Jakarta:
Maraknya infeksi virus corona baru-baru ini di luar kapasitas rumah sakit telah memaksa dokter di Indonesia untuk mengambil keputusan sulit tentang kehidupan.
Pakar medis darurat Corona Rindavan mengatakan Agensi Anatolic Tidak dapat membantunya, tetapi pilih pasien yang memiliki peluang perawatan terbaik.
Rindavan bekerja di Rumah Sakit Mohammedia Lamongan di Jawa Timur, di mana tempat tidur darurat dan ruang isolasi terisi penuh meskipun penambahan terus menerus.
Sebagian besar pasien datang dengan gejala parah dan kekurangan oksigen, dengan beberapa harus menunggu hingga tiga hari untuk mendapatkan kamar, katanya.

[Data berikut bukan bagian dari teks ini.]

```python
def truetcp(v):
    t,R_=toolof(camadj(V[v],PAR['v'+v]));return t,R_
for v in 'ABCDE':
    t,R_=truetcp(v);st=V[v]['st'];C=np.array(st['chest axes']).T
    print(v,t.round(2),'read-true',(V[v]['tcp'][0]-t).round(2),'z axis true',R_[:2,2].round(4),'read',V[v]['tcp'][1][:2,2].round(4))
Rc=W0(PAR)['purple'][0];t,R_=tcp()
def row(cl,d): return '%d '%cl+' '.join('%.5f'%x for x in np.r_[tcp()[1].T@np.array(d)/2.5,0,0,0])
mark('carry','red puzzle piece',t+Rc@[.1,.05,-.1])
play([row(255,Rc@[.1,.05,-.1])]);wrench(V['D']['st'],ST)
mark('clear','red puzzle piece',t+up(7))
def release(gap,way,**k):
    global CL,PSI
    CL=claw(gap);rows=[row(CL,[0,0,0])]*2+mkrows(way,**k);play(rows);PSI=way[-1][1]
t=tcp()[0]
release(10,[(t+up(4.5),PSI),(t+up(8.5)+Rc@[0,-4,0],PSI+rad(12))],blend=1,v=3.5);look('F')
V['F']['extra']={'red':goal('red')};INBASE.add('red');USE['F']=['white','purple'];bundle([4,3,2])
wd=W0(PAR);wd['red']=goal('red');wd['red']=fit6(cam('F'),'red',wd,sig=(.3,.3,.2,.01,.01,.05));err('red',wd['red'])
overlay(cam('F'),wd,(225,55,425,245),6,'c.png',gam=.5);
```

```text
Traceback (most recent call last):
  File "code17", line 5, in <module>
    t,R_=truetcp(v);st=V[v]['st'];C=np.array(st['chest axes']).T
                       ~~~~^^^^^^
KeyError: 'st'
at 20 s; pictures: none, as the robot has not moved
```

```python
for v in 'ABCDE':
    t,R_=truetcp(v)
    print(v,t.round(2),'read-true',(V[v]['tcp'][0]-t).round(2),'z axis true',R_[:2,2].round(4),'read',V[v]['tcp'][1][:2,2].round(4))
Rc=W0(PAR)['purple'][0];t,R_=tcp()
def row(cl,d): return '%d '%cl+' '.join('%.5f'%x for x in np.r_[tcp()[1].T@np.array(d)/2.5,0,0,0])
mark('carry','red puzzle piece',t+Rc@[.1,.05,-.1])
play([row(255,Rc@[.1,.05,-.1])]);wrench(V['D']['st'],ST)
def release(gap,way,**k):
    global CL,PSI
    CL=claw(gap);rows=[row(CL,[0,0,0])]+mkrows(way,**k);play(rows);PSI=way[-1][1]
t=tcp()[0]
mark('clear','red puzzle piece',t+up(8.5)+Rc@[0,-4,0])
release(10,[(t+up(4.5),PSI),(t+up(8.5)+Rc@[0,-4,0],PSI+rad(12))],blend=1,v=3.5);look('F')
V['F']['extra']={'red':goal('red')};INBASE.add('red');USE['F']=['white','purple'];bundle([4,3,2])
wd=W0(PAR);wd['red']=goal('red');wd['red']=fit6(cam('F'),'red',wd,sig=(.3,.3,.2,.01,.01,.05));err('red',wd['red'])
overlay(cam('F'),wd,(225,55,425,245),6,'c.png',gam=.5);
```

Rindawan mengatakan staf tidak bisa lagi merawat semua pasien yang datang ke rumah sakit.
Baca selengkapnya: Indonesia beralih ke telemedicine untuk COVID-19 saat rumah sakit berjuang
“Secara teori, pengobatan apa pun yang diberikan, kami terpaksa mengecualikan mereka yang tidak maju. Keputusannya tidak mudah,” katanya.
Rindavan mengatakan ini telah menciptakan tekanan psikologis bagi staf medis karena jumlah pasien yang membutuhkan perawatan intensif selalu lebih tinggi daripada kamar dan ventilator yang tersedia.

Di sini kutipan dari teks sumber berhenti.